In the subject case, Joe, Eddie, David, and Cornel Parker, (collectively, “Appellants”) and Sean, Joan, and Kevin Parker, along with Parkersquest, LLC, (collectively, “Appellees”) were opposing parties in a lawsuit to set aside conveyances of property by their late father and husband, Joe Parker, Sr. (“Decedent”). After being advised of his terminal medical condition, and fifteen days before his death in September 2006, Decedent and his wife, Joan Parker, transferred title to a total of seven properties, three to their son Sean Cornelius Parker, and four to an entity called Parkersquest, LLC. Parkersquest was created on the day the warranty deeds were executed, and was founded and solely owned by Sean. Decedent and Joan had one other son together, named Kevin. Seven months later, Appellants (Decedent’s children from other relationships) sued Appellees (their half-brothers their stepmother Joan, and Parkersquest) to set aside each of the warranty deeds. Their allegations included tortious interference with inheritance, unjust enrichment, and replevin to recover the properties as well as certain personal possessions and documents belonging to Decedent which were necessary to administer his estate.

The trial date was set and reset numerous times over the next three years. In November 2010, the trial court removed the case from the trial calendar, and ordered Appellants to proceed with the opening of an estate for Decedent, but did not order that Appellants join the estate in the suit. Another three years went by until September 2013, when Appellees filed a motion to dismiss for failure to join the estate.
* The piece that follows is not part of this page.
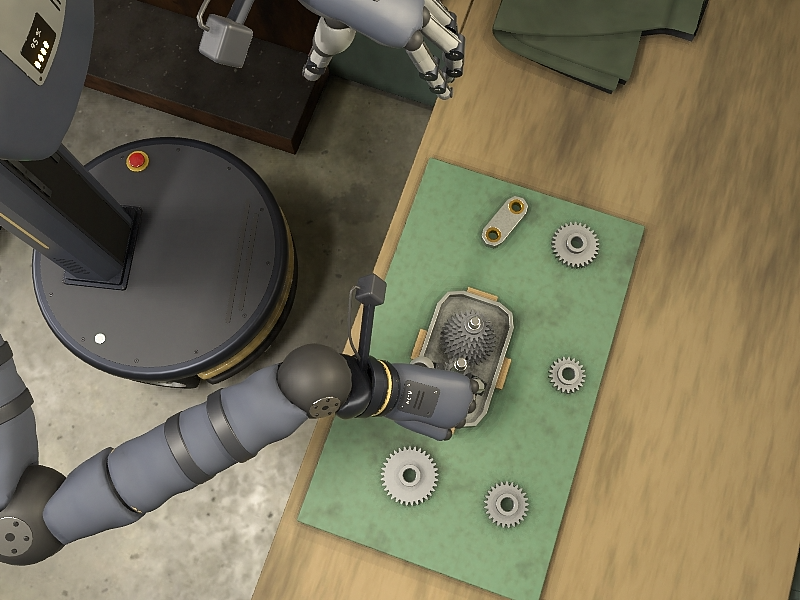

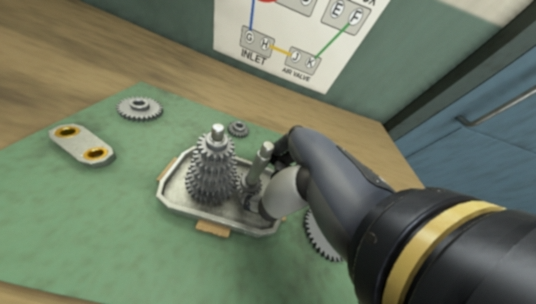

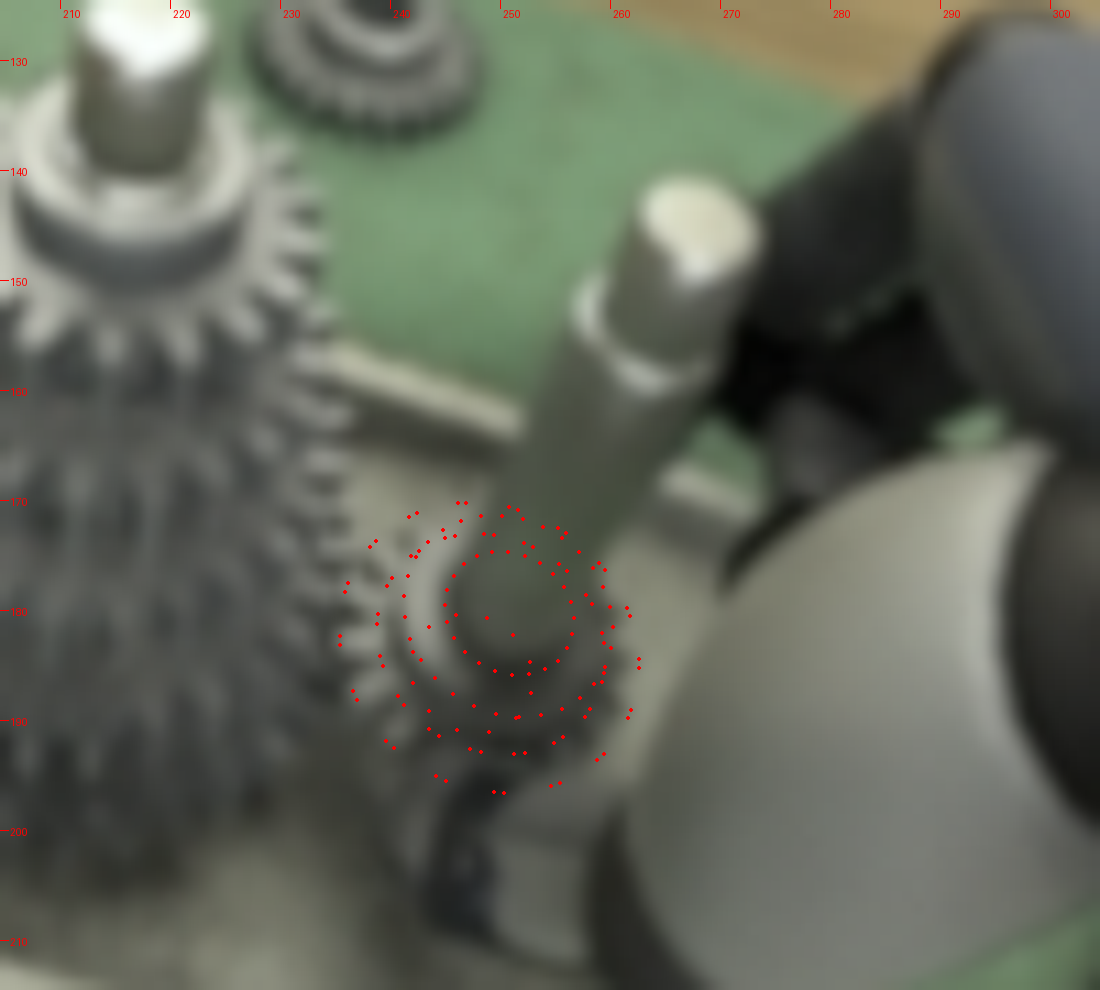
Appellees argued that Decedent’s estate was an indispensable party under Section 733.607, Fla Stat., and that Appellants lacked standing for failure to join it in the action. The trial court granted Appellees’ motion to dismiss with prejudice for failure to join indispensable parties and denied Appellants’ ore tenus motion to amend. Then, Appellants filed multiple motions for relief, notifying the trial court that they had opened the estate since the time the motion to dismiss was granted, and requested permission once again to amend the complaint. Specifically, they sought leave to add Joe R. Parker, Jr., as a party to the lawsuit as the estate’s representative, and to transfer the case to the probate division for resolution. The trial court denied Appellants’ combined motions without explanation.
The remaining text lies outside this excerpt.